Metiner, Meclis tatildeyken komisyonun çalışmadığını dile getirmenin politik bir tutum olduğunu ve hakkaniyetle bağdaşmadığını vurguladı.

Bu sırada HDP Muş Milletvekili Özkan'ın, "İnsan hakları tatildeyken de ihlal ediliyor." demesine Metiner, "İnsan hakkı ihlalleri sadece cezaevindeki o gidiş gelişlerde yaşanan ihlallerden ibaret değildir. Bir örgütün, silahlarıyla bir halkı nasıl zulme tabi tuttuğunu, bunları da konuşacağız. İnsan hakları konusunda duyarlıysak, her bir eleştiriye açık olacağız.
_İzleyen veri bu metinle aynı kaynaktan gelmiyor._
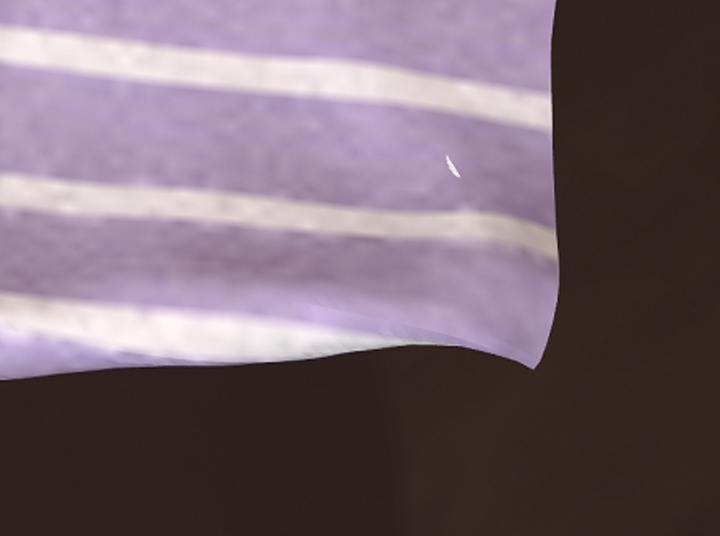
Yok öyle yağma." karşılığını verdi.

Bunun üzerine HDP milletvekilleri ile Metiner arasında sözlü tartışma yaşandı.

AK Parti olarak her türlü işkence ve kötü muamele konusunda son derece duyarlı olduklarını ve hiçbir iddiayı görmezden gelmeyeceklerini bildiren Metiner, "Ama FETÖ'cü teröristlerin bu yöndeki kara propagandalarına da asla teslim olmayacağız. Uluslararası camiada algı operasyonlarına asla teslim olmayacağız. Ben, FETÖ'cülere içeride, gözaltında işkence yapıldığı kanaatinde değilim. Ne sağlık raporları, ne de bir başka belge söz konusu değil." diye konuştu.

Metiner, "Çünkü biliyorum ki asla, asla onlara işkence yapılmadı. Yakalanma esnasındaki arbede sürecinde yediği tekme tokatlarla ben ilgili değilim. Ben olsaydım, ben de aynı şeyi yapardım, fazlasıyla yapardım. Savaş hukuku geçerlidir, darbecilere karşı direnme meşrudur." dedi.

Bu sözler üzerine toplantıyı terk eden HDP Kars Milletvekili Ayhan Bilgen ile Metiner arasında sözlü tartışma yaşandı.

Metiner, Bilgen'e yönelik "Murat Karayılan tarafından tehdit edilen milletvekilleri var. Niye savunmuyorsun? Siyasiler öldürülüyor, niye savunmuyorsun? Hadi oradan Fetöseverler." diye konuştu.

HDP milletvekilleri de Metiner'e bu sözleri dolayısıyla tepki gösterdi.

HDP milletvekilleri Özkan ve Ayşe Acar Başaran da Bilgen'in ardından toplantıyı terk etti.

Bunun üzerine Metiner, "Siz gidin. Kandil'e kadar yolunuz var." ifadesini kullandı.

Özkan ve Başaran, bir süre sonra toplantıya yeniden katıldı.